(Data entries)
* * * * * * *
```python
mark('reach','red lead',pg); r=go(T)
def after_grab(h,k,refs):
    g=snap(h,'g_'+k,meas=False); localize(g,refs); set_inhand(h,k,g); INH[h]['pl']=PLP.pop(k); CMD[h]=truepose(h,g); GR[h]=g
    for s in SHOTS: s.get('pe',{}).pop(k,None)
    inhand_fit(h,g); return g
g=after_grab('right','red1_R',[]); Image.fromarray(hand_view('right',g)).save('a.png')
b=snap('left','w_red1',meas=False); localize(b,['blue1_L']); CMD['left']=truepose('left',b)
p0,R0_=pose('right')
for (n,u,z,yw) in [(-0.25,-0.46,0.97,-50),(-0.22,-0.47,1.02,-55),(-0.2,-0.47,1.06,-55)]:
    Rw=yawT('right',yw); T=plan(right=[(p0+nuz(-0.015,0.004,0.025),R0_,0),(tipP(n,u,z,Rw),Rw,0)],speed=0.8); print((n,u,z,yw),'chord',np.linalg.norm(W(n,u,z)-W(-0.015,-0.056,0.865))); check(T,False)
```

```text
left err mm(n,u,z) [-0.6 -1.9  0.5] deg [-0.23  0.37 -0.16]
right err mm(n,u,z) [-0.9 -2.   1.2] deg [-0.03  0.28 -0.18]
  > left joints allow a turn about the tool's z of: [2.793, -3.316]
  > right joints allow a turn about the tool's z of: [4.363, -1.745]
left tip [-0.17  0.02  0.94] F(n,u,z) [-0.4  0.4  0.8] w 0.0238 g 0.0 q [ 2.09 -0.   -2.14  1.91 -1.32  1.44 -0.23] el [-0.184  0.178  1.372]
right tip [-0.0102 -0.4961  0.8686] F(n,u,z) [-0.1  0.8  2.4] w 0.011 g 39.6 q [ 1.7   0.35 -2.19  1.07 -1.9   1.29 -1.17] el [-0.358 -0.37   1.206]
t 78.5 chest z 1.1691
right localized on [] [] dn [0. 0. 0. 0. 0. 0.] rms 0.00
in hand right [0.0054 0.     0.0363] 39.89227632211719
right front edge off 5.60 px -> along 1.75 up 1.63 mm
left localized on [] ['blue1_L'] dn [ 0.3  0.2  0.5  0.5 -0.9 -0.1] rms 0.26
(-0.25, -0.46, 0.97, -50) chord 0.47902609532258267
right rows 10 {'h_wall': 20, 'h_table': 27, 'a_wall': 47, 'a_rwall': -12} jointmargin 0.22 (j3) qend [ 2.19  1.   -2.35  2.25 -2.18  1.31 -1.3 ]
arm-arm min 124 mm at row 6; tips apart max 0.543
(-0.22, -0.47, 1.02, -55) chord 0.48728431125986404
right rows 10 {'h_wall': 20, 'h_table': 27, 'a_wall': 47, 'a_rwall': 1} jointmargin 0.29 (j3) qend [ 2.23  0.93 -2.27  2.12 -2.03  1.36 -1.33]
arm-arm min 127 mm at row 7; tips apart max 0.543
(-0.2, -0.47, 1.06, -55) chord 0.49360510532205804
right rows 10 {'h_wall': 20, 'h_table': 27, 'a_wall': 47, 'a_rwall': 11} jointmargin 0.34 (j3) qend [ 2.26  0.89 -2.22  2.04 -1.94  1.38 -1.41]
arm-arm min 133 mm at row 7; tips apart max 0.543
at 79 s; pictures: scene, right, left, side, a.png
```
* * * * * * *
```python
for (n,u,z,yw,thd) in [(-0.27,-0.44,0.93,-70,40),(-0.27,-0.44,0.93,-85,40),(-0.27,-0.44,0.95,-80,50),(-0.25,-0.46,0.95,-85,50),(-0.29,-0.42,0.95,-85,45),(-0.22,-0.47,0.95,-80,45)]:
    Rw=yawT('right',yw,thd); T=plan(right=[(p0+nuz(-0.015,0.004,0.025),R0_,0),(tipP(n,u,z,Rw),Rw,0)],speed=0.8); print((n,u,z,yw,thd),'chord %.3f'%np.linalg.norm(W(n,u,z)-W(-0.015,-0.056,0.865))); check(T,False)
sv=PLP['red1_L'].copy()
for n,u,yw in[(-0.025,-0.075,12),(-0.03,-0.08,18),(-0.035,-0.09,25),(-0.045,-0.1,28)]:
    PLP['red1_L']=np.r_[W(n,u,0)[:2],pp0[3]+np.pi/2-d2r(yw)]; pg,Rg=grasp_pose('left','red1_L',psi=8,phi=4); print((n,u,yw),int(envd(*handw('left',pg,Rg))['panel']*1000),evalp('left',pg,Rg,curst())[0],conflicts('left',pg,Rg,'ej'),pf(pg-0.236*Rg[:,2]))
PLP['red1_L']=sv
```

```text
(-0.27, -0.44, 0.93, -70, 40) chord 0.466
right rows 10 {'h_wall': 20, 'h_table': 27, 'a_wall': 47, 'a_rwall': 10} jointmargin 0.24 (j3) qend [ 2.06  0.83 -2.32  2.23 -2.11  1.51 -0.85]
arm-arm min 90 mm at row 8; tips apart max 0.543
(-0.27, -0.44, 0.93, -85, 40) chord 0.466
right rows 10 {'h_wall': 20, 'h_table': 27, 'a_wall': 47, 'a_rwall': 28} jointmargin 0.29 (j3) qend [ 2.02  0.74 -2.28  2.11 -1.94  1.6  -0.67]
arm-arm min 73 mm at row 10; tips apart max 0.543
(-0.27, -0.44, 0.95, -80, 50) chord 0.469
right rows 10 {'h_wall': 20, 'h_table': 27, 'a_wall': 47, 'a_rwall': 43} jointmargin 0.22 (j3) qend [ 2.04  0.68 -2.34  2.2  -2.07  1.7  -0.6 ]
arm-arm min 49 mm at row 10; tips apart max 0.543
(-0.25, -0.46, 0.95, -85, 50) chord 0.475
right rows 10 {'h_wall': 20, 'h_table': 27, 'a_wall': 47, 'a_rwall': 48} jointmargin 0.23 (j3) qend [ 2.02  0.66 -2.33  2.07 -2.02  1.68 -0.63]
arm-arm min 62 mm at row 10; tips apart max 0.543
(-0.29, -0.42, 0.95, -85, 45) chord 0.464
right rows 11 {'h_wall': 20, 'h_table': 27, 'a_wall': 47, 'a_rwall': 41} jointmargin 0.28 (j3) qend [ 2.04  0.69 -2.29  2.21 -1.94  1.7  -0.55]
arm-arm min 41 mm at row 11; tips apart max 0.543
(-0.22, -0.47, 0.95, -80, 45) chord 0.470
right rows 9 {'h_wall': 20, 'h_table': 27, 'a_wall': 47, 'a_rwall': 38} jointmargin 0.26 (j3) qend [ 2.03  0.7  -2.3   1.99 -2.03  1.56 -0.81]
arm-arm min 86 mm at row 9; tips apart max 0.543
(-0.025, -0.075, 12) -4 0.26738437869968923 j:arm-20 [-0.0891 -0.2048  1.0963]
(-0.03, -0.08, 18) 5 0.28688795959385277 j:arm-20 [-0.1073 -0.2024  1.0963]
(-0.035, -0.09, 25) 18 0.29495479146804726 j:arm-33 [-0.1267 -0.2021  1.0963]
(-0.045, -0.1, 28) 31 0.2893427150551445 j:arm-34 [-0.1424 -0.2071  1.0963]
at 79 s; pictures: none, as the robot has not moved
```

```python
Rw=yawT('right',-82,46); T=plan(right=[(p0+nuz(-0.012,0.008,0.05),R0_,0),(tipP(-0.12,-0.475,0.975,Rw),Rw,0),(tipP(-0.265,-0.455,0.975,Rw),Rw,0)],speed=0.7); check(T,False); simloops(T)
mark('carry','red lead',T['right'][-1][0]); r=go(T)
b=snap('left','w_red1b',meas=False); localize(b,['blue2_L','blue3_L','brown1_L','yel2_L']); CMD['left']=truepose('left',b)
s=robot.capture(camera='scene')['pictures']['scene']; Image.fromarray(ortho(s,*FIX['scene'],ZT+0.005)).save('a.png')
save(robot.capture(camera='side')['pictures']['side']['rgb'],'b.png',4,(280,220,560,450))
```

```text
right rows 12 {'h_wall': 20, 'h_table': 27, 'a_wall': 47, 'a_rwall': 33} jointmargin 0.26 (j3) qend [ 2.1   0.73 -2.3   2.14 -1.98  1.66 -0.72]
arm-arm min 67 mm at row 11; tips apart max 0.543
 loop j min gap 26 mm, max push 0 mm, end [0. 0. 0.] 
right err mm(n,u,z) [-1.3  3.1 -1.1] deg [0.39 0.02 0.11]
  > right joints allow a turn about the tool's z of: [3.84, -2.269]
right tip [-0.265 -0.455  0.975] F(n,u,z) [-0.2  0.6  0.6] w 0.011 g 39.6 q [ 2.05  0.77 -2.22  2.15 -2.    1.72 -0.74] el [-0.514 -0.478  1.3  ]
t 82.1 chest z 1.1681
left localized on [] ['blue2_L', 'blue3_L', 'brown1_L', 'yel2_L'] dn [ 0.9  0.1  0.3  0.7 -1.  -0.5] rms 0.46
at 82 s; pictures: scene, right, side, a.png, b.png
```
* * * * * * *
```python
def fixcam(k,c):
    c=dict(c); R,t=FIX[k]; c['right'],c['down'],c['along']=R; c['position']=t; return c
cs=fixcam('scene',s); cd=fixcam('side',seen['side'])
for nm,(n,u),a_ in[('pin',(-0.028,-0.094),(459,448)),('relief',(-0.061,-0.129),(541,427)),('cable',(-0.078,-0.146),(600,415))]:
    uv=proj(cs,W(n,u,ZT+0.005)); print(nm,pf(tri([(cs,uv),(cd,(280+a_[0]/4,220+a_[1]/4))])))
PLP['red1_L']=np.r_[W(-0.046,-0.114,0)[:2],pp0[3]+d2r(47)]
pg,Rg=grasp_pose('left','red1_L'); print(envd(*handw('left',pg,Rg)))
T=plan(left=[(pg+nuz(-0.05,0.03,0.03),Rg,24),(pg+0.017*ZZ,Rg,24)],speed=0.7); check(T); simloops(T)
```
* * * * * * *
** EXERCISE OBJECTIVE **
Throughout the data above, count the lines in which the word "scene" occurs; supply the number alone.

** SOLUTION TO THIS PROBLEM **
4